Boeing preps pilotless passenger flights – once it has solved the Sully problem, of course

Avoid blue screens of blazing death, please


The days of listening to the captain speaking on a flight may be numbered, according to Boeing.

The aerospace giant has been actively working on pilotless technology and has already built an automatic take-off and landing system into its newest model, the 787 Dreamliner. The industry is also facing a severe shortage of pilots, so Boeing is looking for a high-tech solution.

"The basic building blocks of the technology are clearly available," Mike Sinnett, VP at Boeing responsible for future technologies, told the Seattle Times.

"There's going to be a transition from the requirement to have a skilled aviator operate the airplane to having a system that operates the vehicle autonomously, if we can do that with the same level of safety. That's a really big 'if'."

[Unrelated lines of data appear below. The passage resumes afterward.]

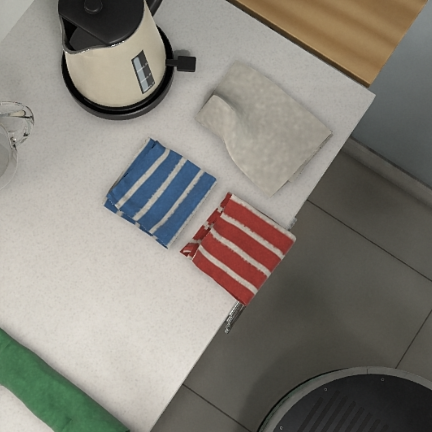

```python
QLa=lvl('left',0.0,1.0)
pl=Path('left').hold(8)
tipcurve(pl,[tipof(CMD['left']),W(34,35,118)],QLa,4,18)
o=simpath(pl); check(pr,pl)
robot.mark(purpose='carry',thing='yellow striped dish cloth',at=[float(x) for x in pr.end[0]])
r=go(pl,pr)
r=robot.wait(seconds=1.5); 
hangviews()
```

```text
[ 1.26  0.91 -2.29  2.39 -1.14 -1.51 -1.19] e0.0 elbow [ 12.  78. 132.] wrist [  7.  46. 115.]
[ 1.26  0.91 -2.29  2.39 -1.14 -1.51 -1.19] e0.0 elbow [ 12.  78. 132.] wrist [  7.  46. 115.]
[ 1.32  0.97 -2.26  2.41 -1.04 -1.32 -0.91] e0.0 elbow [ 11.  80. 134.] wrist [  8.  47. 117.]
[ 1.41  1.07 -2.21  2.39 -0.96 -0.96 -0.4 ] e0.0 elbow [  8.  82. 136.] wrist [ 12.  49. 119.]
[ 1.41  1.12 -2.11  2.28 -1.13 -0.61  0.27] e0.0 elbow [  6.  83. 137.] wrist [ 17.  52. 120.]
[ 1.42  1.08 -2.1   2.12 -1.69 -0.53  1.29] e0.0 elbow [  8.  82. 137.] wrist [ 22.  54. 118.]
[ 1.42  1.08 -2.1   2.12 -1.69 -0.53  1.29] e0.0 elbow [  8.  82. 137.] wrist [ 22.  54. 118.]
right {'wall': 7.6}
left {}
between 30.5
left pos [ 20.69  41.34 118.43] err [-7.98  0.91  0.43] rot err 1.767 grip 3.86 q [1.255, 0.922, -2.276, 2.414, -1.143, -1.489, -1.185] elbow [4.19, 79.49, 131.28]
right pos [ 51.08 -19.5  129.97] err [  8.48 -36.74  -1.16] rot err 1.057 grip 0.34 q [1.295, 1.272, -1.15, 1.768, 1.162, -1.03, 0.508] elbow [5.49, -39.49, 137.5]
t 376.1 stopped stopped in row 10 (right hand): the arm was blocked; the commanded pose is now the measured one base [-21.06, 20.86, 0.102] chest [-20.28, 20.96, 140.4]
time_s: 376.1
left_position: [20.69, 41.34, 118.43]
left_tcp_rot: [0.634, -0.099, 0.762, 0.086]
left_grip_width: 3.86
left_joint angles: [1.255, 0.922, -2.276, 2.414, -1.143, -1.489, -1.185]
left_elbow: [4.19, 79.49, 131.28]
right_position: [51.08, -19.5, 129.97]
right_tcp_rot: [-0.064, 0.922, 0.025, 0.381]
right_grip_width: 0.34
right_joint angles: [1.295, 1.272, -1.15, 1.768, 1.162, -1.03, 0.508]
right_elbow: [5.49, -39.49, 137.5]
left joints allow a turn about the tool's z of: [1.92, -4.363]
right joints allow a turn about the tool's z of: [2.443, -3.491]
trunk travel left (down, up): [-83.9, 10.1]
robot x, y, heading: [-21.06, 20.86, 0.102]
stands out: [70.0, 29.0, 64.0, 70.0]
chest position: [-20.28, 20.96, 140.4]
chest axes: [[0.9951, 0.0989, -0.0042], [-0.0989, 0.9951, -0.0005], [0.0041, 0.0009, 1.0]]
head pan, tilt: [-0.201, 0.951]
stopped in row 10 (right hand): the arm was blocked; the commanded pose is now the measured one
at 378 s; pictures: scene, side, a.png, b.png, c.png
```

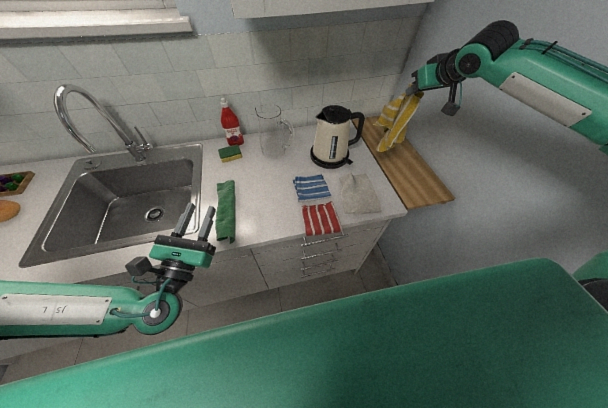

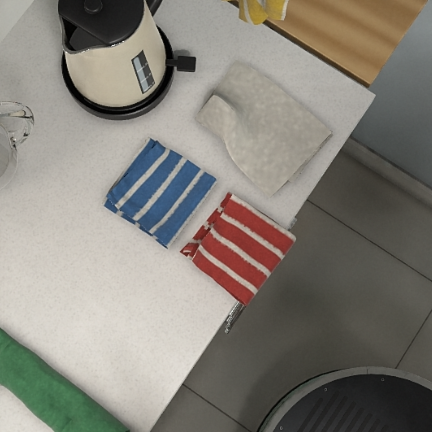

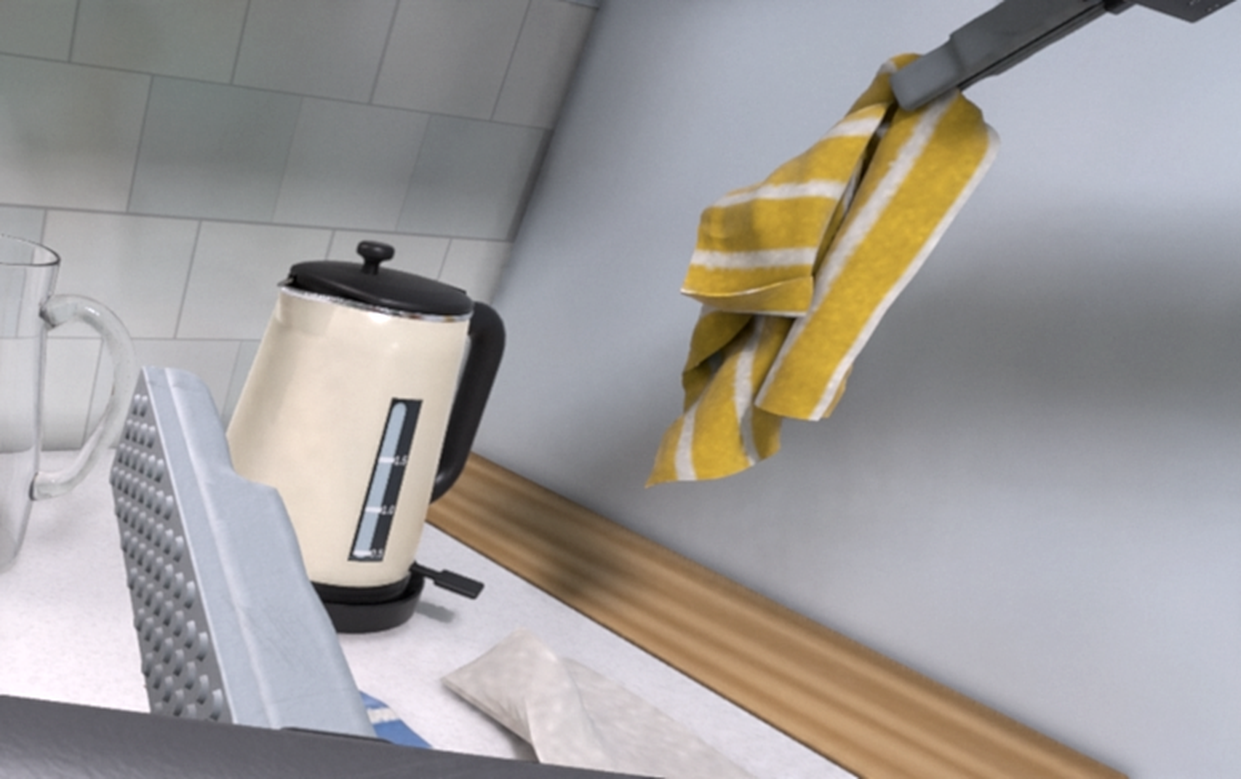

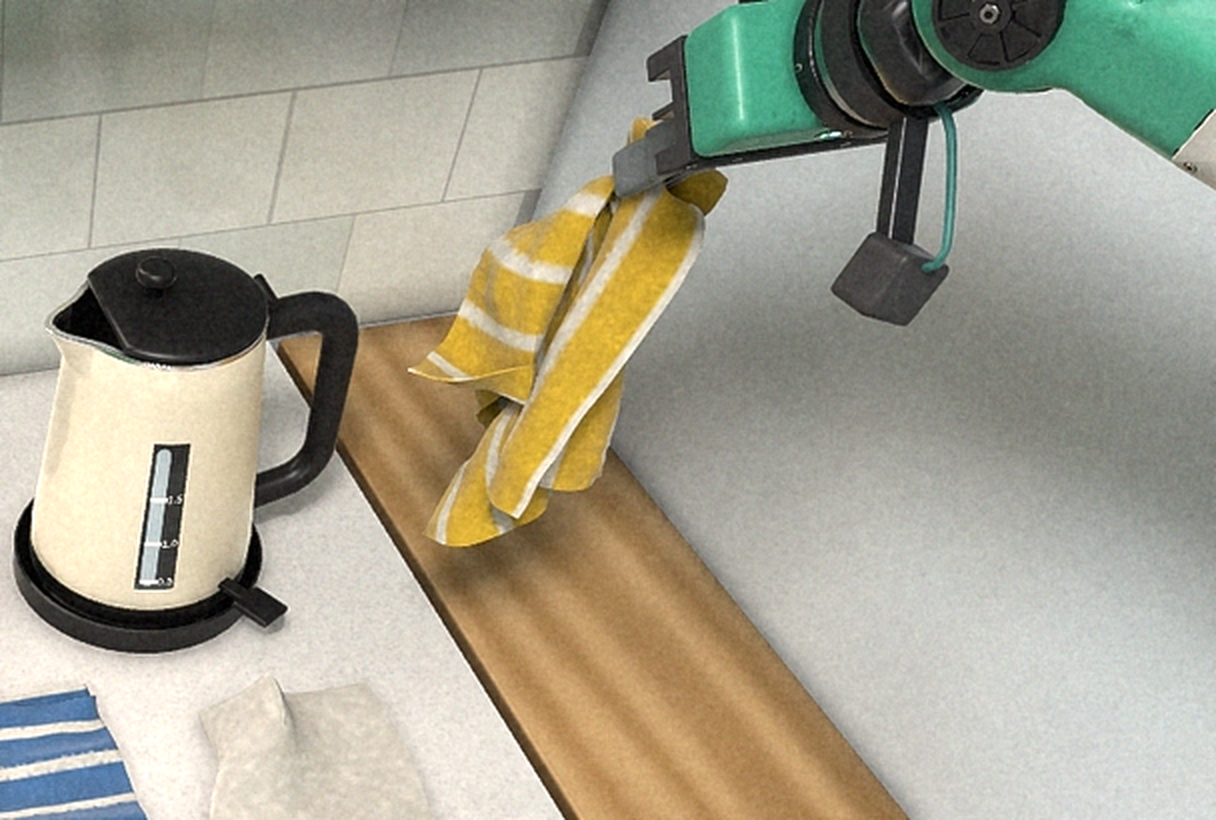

The gold standard, he explained, is to build an AI flight system that can replicate Captain Chesley "Sully" Sullenberger's 2009 landing of a crippled jet on the Hudson river in New York, losing no passengers in the process. The captain was praised for choosing his unusual landing spot rather than trying to make it to an airport – which, as was later realized, was highly unlikely to have worked. However, getting a computer to make the same decision is a challenge.

"We are not smart enough to pre-program all those things. The machine has to be capable of making the same set of decisions," Sinnett said. "If it can't, we cannot go there."

Next year, Boeing is planning to do some test flights with an autonomous airplane, albeit one loaded with pilots and engineers rather than passengers. The aircraft will be put through a variety of tests to see how it reacts to changing situations. Its decisions will be judged by the human crew.

While air travel is incredibly safe in comparison to road transportation, when things go wrong in the air then they often go very seriously wrong indeed. Sinnett said he recognized that if passengers were to be reassured, the safety had to be impeccable.

"We've got to be as good as zero," he said, speaking of the number of deaths the public would tolerate.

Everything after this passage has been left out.